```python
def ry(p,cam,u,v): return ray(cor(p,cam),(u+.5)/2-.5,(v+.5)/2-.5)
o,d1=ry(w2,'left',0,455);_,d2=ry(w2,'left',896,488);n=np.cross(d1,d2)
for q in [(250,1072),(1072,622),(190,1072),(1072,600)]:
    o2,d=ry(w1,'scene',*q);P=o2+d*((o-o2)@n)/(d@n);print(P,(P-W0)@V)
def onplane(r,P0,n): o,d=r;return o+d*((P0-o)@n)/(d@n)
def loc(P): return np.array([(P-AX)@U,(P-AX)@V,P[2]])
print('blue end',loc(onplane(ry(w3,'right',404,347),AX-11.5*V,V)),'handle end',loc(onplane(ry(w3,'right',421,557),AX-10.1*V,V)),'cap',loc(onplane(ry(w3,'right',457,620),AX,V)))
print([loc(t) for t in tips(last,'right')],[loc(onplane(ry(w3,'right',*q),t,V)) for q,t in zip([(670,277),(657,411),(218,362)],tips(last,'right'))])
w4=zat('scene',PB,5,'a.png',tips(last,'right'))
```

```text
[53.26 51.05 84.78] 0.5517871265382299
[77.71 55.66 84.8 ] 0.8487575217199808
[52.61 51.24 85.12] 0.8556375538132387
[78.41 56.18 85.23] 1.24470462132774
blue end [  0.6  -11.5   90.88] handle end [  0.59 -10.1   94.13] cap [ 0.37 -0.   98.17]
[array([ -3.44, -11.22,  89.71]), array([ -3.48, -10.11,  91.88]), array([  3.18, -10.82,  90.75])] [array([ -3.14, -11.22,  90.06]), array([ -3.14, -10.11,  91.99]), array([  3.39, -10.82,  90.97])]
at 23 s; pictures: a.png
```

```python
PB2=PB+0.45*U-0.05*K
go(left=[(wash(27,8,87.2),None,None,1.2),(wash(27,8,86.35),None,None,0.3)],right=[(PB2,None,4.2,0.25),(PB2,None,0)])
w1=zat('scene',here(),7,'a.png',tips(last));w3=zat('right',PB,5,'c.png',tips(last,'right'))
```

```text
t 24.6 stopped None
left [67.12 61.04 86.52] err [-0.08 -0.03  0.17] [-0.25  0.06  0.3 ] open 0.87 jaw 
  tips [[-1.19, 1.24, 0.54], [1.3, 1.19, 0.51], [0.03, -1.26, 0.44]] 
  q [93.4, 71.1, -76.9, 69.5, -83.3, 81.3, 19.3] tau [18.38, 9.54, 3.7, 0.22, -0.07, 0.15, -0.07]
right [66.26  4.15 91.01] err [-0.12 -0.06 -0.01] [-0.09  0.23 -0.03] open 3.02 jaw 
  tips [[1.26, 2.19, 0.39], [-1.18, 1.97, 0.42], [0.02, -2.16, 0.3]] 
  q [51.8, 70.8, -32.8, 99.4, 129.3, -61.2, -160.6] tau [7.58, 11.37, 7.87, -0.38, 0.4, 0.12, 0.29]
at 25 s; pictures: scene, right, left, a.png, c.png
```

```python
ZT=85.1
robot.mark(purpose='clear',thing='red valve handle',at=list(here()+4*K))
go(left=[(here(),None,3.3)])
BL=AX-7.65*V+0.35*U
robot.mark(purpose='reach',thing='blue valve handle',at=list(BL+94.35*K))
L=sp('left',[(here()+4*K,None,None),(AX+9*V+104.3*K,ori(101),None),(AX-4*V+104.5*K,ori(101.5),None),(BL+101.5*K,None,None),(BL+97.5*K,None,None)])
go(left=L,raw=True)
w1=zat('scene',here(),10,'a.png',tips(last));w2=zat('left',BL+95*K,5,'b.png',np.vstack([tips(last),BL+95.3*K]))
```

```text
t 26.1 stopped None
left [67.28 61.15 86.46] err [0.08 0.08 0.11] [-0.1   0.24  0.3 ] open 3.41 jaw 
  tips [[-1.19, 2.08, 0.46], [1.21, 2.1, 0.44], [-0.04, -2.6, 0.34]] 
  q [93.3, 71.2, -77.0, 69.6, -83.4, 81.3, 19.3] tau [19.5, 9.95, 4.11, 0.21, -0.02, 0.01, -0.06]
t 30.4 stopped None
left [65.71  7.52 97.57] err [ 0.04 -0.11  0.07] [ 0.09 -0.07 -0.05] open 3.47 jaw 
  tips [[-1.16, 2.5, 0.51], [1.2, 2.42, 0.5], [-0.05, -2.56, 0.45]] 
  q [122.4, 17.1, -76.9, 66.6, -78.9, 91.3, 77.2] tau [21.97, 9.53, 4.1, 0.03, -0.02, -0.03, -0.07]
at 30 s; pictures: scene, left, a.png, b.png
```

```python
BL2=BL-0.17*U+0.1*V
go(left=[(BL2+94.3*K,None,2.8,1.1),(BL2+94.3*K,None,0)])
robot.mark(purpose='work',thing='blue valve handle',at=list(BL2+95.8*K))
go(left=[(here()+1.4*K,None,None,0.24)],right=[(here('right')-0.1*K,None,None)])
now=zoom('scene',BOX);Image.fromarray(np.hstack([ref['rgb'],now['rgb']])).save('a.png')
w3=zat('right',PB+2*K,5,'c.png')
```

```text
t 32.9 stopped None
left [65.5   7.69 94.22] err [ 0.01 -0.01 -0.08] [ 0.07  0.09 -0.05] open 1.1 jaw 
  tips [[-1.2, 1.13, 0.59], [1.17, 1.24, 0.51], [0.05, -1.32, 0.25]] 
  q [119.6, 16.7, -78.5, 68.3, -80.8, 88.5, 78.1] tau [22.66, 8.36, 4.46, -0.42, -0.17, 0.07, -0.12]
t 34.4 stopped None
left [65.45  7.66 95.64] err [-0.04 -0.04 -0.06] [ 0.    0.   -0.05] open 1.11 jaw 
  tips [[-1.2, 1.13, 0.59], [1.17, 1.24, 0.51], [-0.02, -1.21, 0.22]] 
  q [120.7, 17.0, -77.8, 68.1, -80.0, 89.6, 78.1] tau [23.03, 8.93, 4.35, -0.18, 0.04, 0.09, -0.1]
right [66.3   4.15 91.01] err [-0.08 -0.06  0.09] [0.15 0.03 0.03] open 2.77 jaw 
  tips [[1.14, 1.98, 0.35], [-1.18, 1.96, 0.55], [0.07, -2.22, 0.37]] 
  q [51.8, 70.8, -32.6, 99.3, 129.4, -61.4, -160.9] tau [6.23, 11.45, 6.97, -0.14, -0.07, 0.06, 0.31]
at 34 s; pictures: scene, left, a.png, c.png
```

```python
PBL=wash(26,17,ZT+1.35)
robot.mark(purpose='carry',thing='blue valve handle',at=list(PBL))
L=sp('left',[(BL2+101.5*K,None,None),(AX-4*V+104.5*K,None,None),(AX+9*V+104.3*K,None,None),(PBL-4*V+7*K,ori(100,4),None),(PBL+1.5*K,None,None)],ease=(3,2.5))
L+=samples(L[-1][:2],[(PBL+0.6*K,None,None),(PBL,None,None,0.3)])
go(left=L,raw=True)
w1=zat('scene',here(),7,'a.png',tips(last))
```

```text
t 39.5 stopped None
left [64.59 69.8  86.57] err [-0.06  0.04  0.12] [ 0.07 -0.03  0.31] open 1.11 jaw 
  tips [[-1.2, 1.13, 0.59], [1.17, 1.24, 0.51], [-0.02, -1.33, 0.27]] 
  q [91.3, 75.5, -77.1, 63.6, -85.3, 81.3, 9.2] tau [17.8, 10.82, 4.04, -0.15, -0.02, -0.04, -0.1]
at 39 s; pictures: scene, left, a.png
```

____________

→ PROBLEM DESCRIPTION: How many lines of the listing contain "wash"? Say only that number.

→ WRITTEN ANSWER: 2